| I fail to see how Perl-golf style conciseness is inherently more "productive" (particularly when it makes it harder to understand and maintain operationally important software). Let me ask a simple question here, how does one possibly remember all the vi commands or emacs commands for that matter? The answer is no one sits down with sheet of paper and memorizes these sort of things. A person sits down and understands how to use a particular tool, and then later on he just looks up to some form of a reference. Over time this becomes just muscle memory. This where tools like Perl/Awk/Sed and other Unix text processing tools win over Python. You have to spend some learning how to use them initially after which you get very productive with them. For most people who don't have exposure to how much one can push the combination of pipes and Unix text processing utilities its a little difficult to explain it in words.
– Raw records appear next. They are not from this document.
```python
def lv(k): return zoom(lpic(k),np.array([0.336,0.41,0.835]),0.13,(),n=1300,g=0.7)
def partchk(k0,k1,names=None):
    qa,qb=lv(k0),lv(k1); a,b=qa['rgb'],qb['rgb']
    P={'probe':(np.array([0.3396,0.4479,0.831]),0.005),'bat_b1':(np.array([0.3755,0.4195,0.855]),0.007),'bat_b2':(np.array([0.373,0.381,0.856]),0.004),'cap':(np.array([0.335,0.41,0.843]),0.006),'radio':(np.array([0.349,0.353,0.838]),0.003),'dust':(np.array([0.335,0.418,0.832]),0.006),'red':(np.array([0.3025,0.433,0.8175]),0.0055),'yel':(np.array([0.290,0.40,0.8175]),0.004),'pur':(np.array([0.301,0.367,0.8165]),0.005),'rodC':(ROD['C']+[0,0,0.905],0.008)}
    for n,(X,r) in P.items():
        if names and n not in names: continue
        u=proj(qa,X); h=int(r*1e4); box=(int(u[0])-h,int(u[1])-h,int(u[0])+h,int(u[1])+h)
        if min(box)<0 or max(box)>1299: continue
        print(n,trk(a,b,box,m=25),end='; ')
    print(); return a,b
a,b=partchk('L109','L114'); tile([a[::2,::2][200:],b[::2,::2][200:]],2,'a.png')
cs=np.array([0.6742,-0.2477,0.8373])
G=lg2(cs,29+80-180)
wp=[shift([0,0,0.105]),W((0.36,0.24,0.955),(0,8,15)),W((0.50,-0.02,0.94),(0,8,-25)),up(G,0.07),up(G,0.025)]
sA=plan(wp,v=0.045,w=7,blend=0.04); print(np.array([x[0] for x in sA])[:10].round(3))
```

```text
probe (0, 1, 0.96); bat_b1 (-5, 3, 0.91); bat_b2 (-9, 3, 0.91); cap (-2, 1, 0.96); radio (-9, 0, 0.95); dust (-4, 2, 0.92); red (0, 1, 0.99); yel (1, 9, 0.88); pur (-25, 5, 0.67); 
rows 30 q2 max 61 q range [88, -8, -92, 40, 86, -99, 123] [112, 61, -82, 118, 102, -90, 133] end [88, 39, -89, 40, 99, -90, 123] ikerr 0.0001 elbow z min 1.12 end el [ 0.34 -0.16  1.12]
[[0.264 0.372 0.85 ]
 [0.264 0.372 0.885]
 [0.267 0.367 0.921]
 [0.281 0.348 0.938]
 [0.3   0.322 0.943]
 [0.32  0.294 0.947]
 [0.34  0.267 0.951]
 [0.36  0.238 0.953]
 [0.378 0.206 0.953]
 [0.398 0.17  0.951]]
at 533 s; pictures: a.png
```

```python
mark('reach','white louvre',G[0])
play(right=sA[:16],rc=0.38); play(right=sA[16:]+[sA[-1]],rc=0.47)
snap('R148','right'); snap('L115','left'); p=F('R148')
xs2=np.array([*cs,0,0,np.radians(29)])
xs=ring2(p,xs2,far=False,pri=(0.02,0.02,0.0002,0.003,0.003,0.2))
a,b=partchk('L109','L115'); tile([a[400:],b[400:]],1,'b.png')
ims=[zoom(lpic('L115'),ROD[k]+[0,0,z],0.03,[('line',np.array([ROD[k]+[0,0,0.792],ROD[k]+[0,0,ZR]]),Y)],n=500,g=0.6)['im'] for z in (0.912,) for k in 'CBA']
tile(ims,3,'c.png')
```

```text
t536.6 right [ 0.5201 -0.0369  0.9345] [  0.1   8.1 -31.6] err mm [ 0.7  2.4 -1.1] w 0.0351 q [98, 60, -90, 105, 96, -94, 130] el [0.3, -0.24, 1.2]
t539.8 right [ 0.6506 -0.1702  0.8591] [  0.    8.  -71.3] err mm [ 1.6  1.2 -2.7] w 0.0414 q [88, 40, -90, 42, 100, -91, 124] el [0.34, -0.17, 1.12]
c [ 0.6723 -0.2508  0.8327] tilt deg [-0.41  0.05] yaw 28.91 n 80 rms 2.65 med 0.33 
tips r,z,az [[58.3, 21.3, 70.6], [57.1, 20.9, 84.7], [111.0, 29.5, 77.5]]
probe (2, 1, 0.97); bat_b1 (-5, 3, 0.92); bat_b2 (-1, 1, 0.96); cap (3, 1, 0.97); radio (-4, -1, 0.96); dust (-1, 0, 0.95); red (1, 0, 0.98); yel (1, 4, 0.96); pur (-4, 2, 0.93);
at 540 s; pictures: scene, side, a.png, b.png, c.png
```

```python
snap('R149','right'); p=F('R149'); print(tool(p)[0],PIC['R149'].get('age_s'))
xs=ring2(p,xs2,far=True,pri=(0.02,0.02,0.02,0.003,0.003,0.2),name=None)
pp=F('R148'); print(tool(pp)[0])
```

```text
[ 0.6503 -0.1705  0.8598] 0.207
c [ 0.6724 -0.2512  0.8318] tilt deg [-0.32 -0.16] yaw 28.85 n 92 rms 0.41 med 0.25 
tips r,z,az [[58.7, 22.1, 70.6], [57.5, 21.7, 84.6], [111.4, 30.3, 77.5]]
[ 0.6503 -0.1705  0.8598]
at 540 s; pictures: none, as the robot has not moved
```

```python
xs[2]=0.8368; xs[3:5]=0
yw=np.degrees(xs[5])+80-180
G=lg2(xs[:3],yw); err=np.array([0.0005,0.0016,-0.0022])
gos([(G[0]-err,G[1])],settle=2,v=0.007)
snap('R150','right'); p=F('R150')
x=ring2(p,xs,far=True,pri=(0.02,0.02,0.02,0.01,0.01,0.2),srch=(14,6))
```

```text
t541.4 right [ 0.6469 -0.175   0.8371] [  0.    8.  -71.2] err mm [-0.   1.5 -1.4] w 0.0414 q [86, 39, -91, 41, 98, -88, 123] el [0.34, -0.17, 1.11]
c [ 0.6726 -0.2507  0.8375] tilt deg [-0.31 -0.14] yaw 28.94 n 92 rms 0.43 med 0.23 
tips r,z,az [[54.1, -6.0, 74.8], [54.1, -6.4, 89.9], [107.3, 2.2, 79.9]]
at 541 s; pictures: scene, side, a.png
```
You have to just use it to feel how power full they are. Often you can save days of effort writing lengthy programs and testing them. All you need to be is familiar with the Unix text processing utilities and know how sew them using pipes and you can amazing lot of work without writing any code at all. Perl has a special distinction that it not only helps you do all this things seamlessly but also makes a great scripting language for any task imaginable today. You get one platform for quick scripts plus application development of almost any kind. They didn't call Perl the swiss army knife and duct tape of the internet just like that. I don't think any other programming language has come to adapting practical software realities as much as Perl has. Every other programming language forces you think in one way or tries to force its paradigm you. On the other hand, Perl bends towards your paradigm. That to me is more than sufficient reason to use and go back to Perl again, because adaptability ensures survival on the longer run. A painter is never happy when the brush dictates his art. A painter is happy when the brush paints the way he wishes to dictate his art. |
Until someone else has to maintain your code. I've noticed that most folks who default to Perl tend to write Perl in a manner largely inconsistent with the next guy's. "Bending toward your paradigm" is not an inherent good if anyone else ever has to deal with your paradigm after you leave.
Consistency at 90% your-arbitrary-metric-of-quality is generally better than wild inconsistency at 100% your-arbitrary-metric-of-quality, at least when multiple people are around.